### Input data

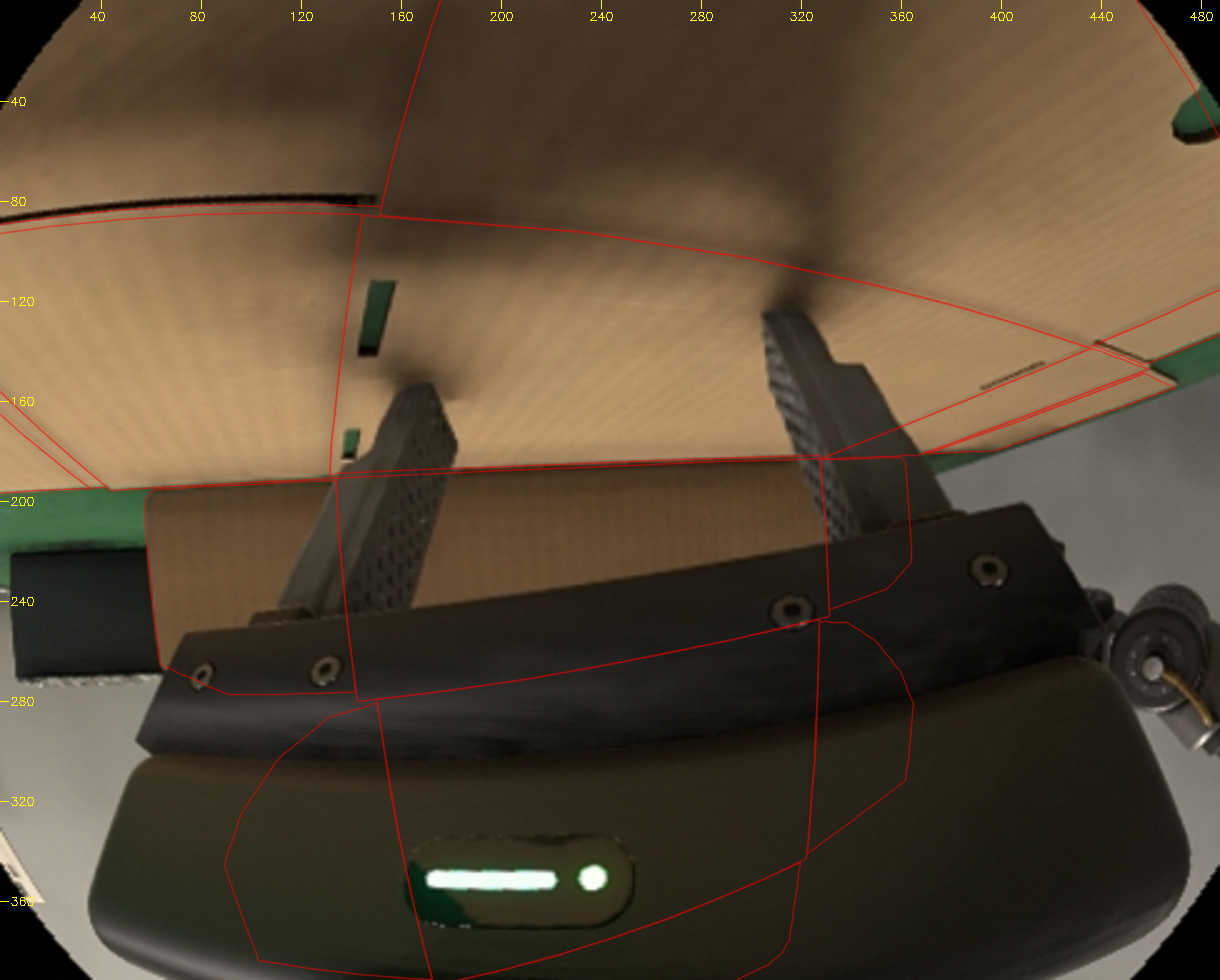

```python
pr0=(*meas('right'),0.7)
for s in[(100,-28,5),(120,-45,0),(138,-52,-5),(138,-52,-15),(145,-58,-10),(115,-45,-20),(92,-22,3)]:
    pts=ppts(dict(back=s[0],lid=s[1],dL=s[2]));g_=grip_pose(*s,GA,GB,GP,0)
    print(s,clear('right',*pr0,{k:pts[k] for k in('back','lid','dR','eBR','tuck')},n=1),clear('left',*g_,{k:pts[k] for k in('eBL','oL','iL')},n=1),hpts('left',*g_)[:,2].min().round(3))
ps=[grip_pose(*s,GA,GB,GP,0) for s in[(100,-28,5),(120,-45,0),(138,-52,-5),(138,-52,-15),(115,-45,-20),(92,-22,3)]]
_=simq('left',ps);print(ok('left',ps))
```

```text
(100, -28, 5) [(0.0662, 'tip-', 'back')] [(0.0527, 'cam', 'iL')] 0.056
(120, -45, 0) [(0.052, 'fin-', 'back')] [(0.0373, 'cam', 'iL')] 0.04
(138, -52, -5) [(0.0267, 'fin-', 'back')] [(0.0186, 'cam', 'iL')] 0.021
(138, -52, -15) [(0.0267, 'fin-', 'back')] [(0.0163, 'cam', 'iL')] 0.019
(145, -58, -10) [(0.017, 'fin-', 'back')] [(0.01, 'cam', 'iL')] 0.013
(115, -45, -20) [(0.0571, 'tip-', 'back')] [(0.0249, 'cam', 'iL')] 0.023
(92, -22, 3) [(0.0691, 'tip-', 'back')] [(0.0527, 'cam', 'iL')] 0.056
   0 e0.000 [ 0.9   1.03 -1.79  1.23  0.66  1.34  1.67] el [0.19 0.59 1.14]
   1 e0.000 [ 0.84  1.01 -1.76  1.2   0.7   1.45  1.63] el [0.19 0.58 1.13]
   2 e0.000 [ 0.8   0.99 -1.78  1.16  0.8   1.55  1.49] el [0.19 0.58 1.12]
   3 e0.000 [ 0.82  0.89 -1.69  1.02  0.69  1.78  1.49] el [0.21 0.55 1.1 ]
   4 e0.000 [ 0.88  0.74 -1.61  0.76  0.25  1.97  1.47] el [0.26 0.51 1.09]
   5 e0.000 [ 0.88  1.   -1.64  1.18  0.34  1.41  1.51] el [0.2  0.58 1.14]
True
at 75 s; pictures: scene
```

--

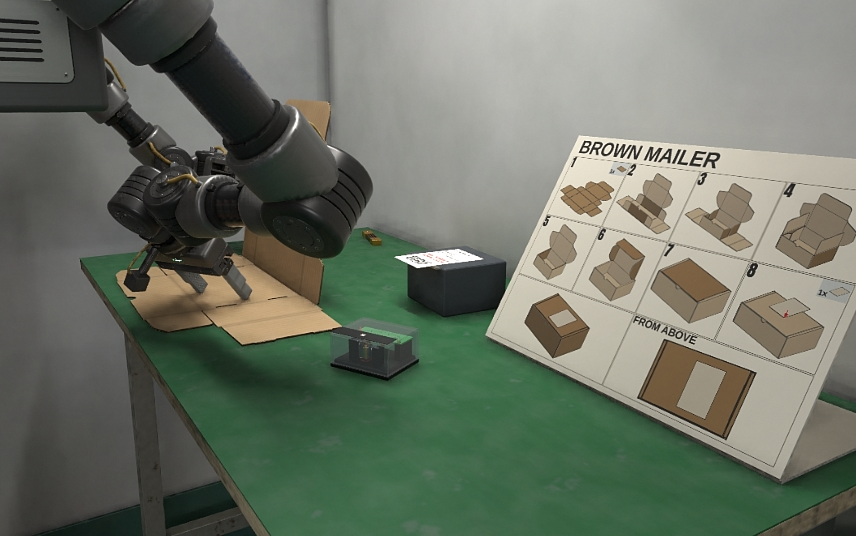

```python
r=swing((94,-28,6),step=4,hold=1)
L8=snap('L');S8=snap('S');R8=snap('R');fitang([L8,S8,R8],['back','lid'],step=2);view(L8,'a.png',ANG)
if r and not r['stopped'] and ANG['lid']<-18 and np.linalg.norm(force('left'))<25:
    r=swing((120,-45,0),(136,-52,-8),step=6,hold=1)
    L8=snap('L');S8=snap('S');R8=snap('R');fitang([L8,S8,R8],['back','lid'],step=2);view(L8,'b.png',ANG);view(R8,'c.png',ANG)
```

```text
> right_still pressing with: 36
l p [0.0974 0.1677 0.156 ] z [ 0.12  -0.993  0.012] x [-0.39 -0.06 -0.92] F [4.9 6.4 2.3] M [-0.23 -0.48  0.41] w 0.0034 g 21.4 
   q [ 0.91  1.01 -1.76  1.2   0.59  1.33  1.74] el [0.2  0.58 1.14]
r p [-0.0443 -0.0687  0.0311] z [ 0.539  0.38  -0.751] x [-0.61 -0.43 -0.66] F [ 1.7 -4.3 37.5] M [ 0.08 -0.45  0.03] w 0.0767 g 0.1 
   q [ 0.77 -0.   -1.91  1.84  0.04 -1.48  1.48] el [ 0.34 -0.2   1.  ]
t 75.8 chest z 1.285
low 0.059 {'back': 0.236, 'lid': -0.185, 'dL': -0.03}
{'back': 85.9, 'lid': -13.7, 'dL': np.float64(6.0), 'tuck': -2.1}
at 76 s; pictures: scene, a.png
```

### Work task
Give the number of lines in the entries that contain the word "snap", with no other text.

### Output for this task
2